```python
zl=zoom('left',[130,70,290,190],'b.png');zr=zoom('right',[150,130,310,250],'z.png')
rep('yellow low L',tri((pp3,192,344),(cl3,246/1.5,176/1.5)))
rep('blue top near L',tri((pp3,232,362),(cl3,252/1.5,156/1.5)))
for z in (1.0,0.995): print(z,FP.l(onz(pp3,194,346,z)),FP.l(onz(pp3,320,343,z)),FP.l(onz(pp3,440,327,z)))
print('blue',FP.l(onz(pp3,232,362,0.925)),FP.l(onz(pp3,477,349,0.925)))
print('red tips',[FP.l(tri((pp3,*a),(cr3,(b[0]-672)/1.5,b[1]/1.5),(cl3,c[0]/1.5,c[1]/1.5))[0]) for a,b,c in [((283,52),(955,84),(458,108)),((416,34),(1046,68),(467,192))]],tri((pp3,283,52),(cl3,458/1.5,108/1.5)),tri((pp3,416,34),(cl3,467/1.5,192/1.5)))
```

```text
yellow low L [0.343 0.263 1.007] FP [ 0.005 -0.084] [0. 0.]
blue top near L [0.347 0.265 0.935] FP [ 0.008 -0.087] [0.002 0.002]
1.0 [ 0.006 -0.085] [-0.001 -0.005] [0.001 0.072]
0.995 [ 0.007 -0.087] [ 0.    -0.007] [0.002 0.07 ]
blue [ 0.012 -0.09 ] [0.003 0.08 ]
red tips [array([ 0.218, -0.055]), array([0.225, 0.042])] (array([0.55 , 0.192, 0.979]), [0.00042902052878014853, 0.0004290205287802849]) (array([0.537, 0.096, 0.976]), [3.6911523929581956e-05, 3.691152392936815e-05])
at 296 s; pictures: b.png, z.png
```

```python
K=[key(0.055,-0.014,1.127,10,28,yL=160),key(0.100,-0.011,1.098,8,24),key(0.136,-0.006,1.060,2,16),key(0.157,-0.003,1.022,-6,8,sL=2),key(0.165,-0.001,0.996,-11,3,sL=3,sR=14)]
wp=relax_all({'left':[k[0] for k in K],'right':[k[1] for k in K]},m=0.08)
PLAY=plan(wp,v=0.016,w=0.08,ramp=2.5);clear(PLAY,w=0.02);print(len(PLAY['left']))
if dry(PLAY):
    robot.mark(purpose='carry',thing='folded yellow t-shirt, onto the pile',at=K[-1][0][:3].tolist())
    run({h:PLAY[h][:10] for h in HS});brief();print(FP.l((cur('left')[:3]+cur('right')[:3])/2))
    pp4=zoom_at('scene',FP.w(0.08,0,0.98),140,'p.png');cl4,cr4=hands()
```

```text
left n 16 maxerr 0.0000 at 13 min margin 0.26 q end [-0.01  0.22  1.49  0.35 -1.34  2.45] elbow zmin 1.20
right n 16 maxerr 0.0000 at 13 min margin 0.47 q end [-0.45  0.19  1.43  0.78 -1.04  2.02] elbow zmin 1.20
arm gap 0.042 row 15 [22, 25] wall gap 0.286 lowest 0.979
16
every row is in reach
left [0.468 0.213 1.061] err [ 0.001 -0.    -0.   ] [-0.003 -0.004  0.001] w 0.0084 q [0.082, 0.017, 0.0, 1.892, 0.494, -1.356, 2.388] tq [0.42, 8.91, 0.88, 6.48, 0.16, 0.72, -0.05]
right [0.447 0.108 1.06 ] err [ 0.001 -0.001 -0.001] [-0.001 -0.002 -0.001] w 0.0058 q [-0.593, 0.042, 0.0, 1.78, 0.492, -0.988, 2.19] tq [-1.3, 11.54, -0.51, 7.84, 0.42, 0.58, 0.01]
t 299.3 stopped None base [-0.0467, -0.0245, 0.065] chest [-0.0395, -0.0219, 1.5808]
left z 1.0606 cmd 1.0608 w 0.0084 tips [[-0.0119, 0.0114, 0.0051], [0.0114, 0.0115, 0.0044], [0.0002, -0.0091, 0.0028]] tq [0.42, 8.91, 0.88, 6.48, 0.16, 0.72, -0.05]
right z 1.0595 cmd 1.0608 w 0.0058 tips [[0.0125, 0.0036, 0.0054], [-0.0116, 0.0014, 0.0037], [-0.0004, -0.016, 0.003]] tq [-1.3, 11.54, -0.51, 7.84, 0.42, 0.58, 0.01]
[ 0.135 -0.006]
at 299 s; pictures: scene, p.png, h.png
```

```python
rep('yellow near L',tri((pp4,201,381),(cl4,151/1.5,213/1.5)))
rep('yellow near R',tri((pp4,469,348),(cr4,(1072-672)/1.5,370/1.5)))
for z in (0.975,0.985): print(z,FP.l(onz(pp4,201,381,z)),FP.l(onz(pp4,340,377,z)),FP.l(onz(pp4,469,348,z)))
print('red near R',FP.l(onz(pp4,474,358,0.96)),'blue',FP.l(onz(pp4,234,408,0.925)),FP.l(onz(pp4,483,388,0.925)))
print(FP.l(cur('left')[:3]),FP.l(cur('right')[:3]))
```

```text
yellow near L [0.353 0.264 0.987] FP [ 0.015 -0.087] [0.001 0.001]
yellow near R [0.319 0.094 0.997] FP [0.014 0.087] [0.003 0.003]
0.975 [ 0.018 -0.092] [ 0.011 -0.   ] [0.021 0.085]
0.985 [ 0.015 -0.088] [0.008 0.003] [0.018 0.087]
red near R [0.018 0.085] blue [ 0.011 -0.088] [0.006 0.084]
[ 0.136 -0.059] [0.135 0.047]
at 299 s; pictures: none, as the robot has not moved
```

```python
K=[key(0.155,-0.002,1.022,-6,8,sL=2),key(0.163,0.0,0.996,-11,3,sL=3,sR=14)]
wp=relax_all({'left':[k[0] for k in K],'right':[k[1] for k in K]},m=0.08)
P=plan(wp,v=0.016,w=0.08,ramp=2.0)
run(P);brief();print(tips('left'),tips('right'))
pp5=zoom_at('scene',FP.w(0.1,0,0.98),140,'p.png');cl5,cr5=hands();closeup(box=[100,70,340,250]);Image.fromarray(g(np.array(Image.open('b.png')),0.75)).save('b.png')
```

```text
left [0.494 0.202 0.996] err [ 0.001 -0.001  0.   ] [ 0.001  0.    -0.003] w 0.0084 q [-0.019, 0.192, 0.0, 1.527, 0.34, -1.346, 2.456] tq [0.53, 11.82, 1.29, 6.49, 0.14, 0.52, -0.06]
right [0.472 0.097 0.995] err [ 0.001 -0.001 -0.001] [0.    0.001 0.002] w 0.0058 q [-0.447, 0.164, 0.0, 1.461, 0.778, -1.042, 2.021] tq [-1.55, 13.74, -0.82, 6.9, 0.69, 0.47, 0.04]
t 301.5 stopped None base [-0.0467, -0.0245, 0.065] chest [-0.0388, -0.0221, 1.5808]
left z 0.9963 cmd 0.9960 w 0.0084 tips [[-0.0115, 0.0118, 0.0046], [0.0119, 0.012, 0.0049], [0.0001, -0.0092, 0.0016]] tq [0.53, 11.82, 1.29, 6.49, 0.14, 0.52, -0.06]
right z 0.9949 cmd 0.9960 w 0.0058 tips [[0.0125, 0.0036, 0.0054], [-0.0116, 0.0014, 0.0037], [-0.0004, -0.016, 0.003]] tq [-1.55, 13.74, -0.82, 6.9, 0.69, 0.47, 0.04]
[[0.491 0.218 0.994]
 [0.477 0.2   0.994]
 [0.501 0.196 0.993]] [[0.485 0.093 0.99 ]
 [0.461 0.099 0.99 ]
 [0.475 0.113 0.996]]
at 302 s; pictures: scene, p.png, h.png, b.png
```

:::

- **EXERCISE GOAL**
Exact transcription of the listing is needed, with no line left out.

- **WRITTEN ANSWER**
```python
zl=zoom('left',[130,70,290,190],'b.png');zr=zoom('right',[150,130,310,250],'z.png')
rep('yellow low L',tri((pp3,192,344),(cl3,246/1.5,176/1.5)))
rep('blue top near L',tri((pp3,232,362),(cl3,252/1.5,156/1.5)))
for z in (1.0,0.995): print(z,FP.l(onz(pp3,194,346,z)),FP.l(onz(pp3,320,343,z)),FP.l(onz(pp3,440,327,z)))
print('blue',FP.l(onz(pp3,232,362,0.925)),FP.l(onz(pp3,477,349,0.925)))
print('red tips',[FP.l(tri((pp3,*a),(cr3,(b[0]-672)/1.5,b[1]/1.5),(cl3,c[0]/1.5,c[1]/1.5))[0]) for a,b,c in [((283,52),(955,84),(458,108)),((416,34),(1046,68),(467,192))]],tri((pp3,283,52),(cl3,458/1.5,108/1.5)),tri((pp3,416,34),(cl3,467/1.5,192/1.5)))
```

```text
yellow low L [0.343 0.263 1.007] FP [ 0.005 -0.084] [0. 0.]
blue top near L [0.347 0.265 0.935] FP [ 0.008 -0.087] [0.002 0.002]
1.0 [ 0.006 -0.085] [-0.001 -0.005] [0.001 0.072]
0.995 [ 0.007 -0.087] [ 0.    -0.007] [0.002 0.07 ]
blue [ 0.012 -0.09 ] [0.003 0.08 ]
red tips [array([ 0.218, -0.055]), array([0.225, 0.042])] (array([0.55 , 0.192, 0.979]), [0.00042902052878014853, 0.0004290205287802849]) (array([0.537, 0.096, 0.976]), [3.6911523929581956e-05, 3.691152392936815e-05])
at 296 s; pictures: b.png, z.png
```

```python
K=[key(0.055,-0.014,1.127,10,28,yL=160),key(0.100,-0.011,1.098,8,24),key(0.136,-0.006,1.060,2,16),key(0.157,-0.003,1.022,-6,8,sL=2),key(0.165,-0.001,0.996,-11,3,sL=3,sR=14)]
wp=relax_all({'left':[k[0] for k in K],'right':[k[1] for k in K]},m=0.08)
PLAY=plan(wp,v=0.016,w=0.08,ramp=2.5);clear(PLAY,w=0.02);print(len(PLAY['left']))
if dry(PLAY):
    robot.mark(purpose='carry',thing='folded yellow t-shirt, onto the pile',at=K[-1][0][:3].tolist())
    run({h:PLAY[h][:10] for h in HS});brief();print(FP.l((cur('left')[:3]+cur('right')[:3])/2))
    pp4=zoom_at('scene',FP.w(0.08,0,0.98),140,'p.png');cl4,cr4=hands()
```

```text
left n 16 maxerr 0.0000 at 13 min margin 0.26 q end [-0.01  0.22  1.49  0.35 -1.34  2.45] elbow zmin 1.20
right n 16 maxerr 0.0000 at 13 min margin 0.47 q end [-0.45  0.19  1.43  0.78 -1.04  2.02] elbow zmin 1.20
arm gap 0.042 row 15 [22, 25] wall gap 0.286 lowest 0.979
16
every row is in reach
left [0.468 0.213 1.061] err [ 0.001 -0.    -0.   ] [-0.003 -0.004  0.001] w 0.0084 q [0.082, 0.017, 0.0, 1.892, 0.494, -1.356, 2.388] tq [0.42, 8.91, 0.88, 6.48, 0.16, 0.72, -0.05]
right [0.447 0.108 1.06 ] err [ 0.001 -0.001 -0.001] [-0.001 -0.002 -0.001] w 0.0058 q [-0.593, 0.042, 0.0, 1.78, 0.492, -0.988, 2.19] tq [-1.3, 11.54, -0.51, 7.84, 0.42, 0.58, 0.01]
t 299.3 stopped None base [-0.0467, -0.0245, 0.065] chest [-0.0395, -0.0219, 1.5808]
left z 1.0606 cmd 1.0608 w 0.0084 tips [[-0.0119, 0.0114, 0.0051], [0.0114, 0.0115, 0.0044], [0.0002, -0.0091, 0.0028]] tq [0.42, 8.91, 0.88, 6.48, 0.16, 0.72, -0.05]
right z 1.0595 cmd 1.0608 w 0.0058 tips [[0.0125, 0.0036, 0.0054], [-0.0116, 0.0014, 0.0037], [-0.0004, -0.016, 0.003]] tq [-1.3, 11.54, -0.51, 7.84, 0.42, 0.58, 0.01]
[ 0.135 -0.006]
at 299 s; pictures: scene, p.png, h.png
```

```python
rep('yellow near L',tri((pp4,201,381),(cl4,151/1.5,213/1.5)))
rep('yellow near R',tri((pp4,469,348),(cr4,(1072-672)/1.5,370/1.5)))
for z in (0.975,0.985): print(z,FP.l(onz(pp4,201,381,z)),FP.l(onz(pp4,340,377,z)),FP.l(onz(pp4,469,348,z)))
print('red near R',FP.l(onz(pp4,474,358,0.96)),'blue',FP.l(onz(pp4,234,408,0.925)),FP.l(onz(pp4,483,388,0.925)))
print(FP.l(cur('left')[:3]),FP.l(cur('right')[:3]))
```

```text
yellow near L [0.353 0.264 0.987] FP [ 0.015 -0.087] [0.001 0.001]
yellow near R [0.319 0.094 0.997] FP [0.014 0.087] [0.003 0.003]
0.975 [ 0.018 -0.092] [ 0.011 -0.   ] [0.021 0.085]
0.985 [ 0.015 -0.088] [0.008 0.003] [0.018 0.087]
red near R [0.018 0.085] blue [ 0.011 -0.088] [0.006 0.084]
[ 0.136 -0.059] [0.135 0.047]
at 299 s; pictures: none, as the robot has not moved
```

```python
K=[key(0.155,-0.002,1.022,-6,8,sL=2),key(0.163,0.0,0.996,-11,3,sL=3,sR=14)]
wp=relax_all({'left':[k[0] for k in K],'right':[k[1] for k in K]},m=0.08)
P=plan(wp,v=0.016,w=0.08,ramp=2.0)
run(P);brief();print(tips('left'),tips('right'))
pp5=zoom_at('scene',FP.w(0.1,0,0.98),140,'p.png');cl5,cr5=hands();closeup(box=[100,70,340,250]);Image.fromarray(g(np.array(Image.open('b.png')),0.75)).save('b.png')
```

```text
left [0.494 0.202 0.996] err [ 0.001 -0.001  0.   ] [ 0.001  0.    -0.003] w 0.0084 q [-0.019, 0.192, 0.0, 1.527, 0.34, -1.346, 2.456] tq [0.53, 11.82, 1.29, 6.49, 0.14, 0.52, -0.06]
right [0.472 0.097 0.995] err [ 0.001 -0.001 -0.001] [0.    0.001 0.002] w 0.0058 q [-0.447, 0.164, 0.0, 1.461, 0.778, -1.042, 2.021] tq [-1.55, 13.74, -0.82, 6.9, 0.69, 0.47, 0.04]
t 301.5 stopped None base [-0.0467, -0.0245, 0.065] chest [-0.0388, -0.0221, 1.5808]
left z 0.9963 cmd 0.9960 w 0.0084 tips [[-0.0115, 0.0118, 0.0046], [0.0119, 0.012, 0.0049], [0.0001, -0.0092, 0.0016]] tq [0.53, 11.82, 1.29, 6.49, 0.14, 0.52, -0.06]
right z 0.9949 cmd 0.9960 w 0.0058 tips [[0.0125, 0.0036, 0.0054], [-0.0116, 0.0014, 0.0037], [-0.0004, -0.016, 0.003]] tq [-1.55, 13.74, -0.82, 6.9, 0.69, 0.47, 0.04]
[[0.491 0.218 0.994]
 [0.477 0.2   0.994]
 [0.501 0.196 0.993]] [[0.485 0.093 0.99 ]
 [0.461 0.099 0.99 ]
 [0.475 0.113 0.996]]
at 302 s; pictures: scene, p.png, h.png, b.png
```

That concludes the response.